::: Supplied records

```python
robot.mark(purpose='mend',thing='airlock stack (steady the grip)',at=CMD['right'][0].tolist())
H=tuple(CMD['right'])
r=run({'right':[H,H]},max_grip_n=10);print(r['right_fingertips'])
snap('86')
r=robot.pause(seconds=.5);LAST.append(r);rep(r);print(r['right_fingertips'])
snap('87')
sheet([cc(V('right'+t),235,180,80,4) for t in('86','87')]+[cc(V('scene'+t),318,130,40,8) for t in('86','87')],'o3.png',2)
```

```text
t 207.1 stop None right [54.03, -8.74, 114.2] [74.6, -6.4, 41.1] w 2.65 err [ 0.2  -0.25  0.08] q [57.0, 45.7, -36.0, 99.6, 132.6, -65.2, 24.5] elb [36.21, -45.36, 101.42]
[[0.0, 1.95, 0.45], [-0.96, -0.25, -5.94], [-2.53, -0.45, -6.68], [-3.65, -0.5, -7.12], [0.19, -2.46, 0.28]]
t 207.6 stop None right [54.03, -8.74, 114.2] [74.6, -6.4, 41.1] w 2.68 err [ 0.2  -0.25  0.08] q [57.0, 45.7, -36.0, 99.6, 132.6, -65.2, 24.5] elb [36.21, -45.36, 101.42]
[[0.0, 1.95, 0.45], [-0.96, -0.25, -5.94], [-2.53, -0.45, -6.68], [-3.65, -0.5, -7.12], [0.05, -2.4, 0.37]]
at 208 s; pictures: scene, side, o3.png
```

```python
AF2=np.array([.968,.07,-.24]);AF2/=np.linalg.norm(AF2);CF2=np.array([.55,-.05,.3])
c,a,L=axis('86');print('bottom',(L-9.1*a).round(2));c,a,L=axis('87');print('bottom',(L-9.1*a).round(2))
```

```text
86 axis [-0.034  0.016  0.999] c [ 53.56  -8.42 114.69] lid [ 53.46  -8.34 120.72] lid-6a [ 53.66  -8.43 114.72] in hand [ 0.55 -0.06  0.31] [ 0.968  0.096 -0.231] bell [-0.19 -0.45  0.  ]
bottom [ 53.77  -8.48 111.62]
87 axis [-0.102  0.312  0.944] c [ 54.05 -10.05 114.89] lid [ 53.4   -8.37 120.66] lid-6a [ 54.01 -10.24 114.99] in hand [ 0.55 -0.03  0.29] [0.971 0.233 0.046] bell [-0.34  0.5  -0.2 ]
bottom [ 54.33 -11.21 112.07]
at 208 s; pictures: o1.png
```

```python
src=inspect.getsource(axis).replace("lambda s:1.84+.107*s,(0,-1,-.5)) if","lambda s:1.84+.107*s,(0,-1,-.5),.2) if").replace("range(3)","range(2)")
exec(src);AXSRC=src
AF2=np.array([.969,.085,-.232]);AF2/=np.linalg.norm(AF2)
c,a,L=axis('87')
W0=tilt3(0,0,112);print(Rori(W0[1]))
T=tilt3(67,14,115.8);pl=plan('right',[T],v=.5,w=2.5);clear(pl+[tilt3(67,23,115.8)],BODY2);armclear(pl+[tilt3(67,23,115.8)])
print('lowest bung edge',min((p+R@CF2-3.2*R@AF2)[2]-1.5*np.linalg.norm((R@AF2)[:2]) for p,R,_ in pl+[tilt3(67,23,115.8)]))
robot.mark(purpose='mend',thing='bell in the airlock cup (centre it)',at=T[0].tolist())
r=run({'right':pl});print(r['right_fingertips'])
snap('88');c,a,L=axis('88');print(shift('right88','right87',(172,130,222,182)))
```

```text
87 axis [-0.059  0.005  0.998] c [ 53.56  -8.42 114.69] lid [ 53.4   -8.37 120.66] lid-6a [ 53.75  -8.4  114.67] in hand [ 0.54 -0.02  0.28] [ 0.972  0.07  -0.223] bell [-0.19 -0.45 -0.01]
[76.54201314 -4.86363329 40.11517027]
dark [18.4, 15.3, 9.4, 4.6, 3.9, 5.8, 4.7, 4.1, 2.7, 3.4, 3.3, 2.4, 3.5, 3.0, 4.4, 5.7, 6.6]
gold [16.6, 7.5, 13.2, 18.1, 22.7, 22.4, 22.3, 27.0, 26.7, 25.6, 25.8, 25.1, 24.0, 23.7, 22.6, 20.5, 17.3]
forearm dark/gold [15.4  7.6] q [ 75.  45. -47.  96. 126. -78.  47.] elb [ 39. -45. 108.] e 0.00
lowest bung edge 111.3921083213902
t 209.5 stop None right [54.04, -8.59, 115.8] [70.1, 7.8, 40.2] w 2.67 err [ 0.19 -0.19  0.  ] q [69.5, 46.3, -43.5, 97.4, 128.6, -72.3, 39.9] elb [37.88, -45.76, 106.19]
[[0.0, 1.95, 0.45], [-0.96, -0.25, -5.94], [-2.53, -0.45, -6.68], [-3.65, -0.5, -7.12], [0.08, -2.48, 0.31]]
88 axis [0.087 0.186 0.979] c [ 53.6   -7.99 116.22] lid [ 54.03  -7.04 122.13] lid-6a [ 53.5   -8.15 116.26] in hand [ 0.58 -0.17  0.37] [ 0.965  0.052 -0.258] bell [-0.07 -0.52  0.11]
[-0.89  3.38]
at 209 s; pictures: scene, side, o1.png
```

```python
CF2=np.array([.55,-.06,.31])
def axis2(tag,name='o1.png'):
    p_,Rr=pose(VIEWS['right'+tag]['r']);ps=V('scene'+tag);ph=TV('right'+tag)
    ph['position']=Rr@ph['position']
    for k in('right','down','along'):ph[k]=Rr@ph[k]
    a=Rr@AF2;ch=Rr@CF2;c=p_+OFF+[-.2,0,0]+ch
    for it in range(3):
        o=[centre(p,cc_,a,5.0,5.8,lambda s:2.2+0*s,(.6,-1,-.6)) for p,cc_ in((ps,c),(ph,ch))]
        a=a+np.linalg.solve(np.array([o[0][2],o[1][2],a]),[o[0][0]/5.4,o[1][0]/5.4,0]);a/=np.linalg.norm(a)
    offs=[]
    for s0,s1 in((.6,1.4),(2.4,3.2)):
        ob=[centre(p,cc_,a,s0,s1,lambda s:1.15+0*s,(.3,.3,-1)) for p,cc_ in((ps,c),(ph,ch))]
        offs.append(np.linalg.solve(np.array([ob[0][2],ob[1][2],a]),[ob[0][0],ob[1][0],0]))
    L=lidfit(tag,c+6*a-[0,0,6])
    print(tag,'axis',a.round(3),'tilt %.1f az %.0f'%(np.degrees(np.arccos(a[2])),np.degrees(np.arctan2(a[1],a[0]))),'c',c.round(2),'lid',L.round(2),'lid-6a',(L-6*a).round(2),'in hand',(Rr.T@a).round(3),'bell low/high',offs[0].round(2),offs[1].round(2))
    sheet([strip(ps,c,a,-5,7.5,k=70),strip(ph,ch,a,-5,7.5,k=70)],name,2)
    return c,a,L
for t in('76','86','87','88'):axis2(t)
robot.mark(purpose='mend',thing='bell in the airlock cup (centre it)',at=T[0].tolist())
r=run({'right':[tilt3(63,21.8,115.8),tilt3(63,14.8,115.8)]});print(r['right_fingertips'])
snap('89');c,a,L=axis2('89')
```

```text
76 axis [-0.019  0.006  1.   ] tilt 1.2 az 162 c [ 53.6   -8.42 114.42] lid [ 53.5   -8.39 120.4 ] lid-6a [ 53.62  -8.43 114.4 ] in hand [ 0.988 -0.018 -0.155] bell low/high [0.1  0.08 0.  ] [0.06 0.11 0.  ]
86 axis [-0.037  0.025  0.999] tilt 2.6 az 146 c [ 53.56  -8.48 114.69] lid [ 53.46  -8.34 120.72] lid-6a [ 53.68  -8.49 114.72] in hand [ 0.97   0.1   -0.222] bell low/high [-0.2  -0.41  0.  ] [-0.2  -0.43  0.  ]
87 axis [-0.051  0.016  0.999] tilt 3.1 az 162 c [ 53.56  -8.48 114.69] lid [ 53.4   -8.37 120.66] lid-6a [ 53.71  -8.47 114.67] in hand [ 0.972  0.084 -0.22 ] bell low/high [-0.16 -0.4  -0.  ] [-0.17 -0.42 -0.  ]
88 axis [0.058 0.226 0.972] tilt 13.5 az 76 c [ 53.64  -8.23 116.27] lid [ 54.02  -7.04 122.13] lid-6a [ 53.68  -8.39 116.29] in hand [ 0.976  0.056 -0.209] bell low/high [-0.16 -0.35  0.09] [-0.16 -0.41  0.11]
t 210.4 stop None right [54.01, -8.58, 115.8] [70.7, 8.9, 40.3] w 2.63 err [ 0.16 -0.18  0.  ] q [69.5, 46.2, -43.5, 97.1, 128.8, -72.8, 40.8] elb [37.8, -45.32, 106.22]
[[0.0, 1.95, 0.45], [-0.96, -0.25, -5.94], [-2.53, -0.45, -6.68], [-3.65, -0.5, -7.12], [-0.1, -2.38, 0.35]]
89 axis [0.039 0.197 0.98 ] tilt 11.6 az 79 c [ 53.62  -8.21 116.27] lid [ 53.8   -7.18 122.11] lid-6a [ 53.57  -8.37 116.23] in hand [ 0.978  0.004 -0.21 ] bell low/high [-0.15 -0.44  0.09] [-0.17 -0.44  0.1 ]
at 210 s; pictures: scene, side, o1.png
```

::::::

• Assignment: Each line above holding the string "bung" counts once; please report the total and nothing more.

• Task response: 2